Isaacson may be right and we may have lost much of the e-mail. The e-mail I found may be exceptional. Perhaps the content of my message was exceptional; perhaps it was even curated.  I found one message on anus.com, The American Nihilist Underground Society.  (More on this message later.)  However, as storage continues to become cheaper and denser, the potential for e-mail to survive increases.  Thanks to Google, Bing, et.al., we will be able to sift the tiny number of messages with historical interest from the remainder.

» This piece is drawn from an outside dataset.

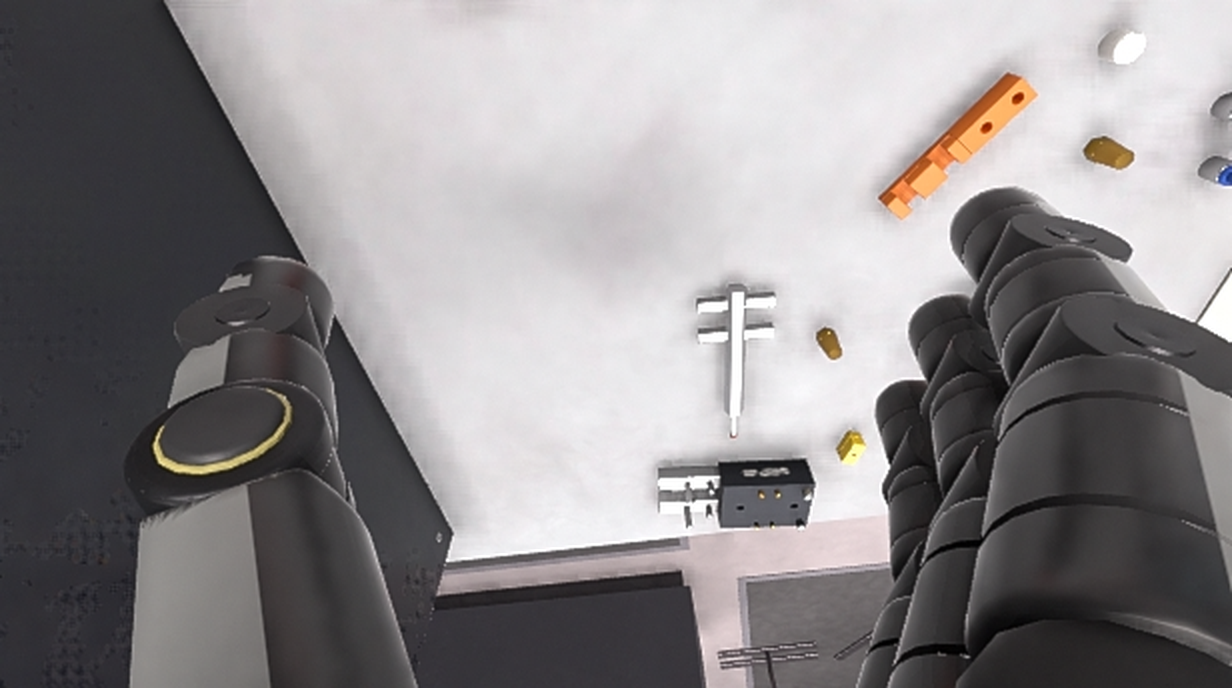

Most of us are not aware of the significance of what we are saying or doing at the time we say or do it. It is only with the passage of time that the significance becomes apparent.  The Internet in general, and e-mail in particular, amplify our writings.  They have the potential to filter out and preserve that which is important to history.  However, the recording and reporting of history are, of their essence, imperfect.  History will note and report the impact of paper mail yielding to e-mail.

Isaacson did not comment on blogs, another important source for historians, replacing diaries and journals.  Blogs too may prove to be ephemeral but more will be written, some will survive, and historians will be able to find those that do.

I am satisfied that electronic media contribute to "My Little Mark."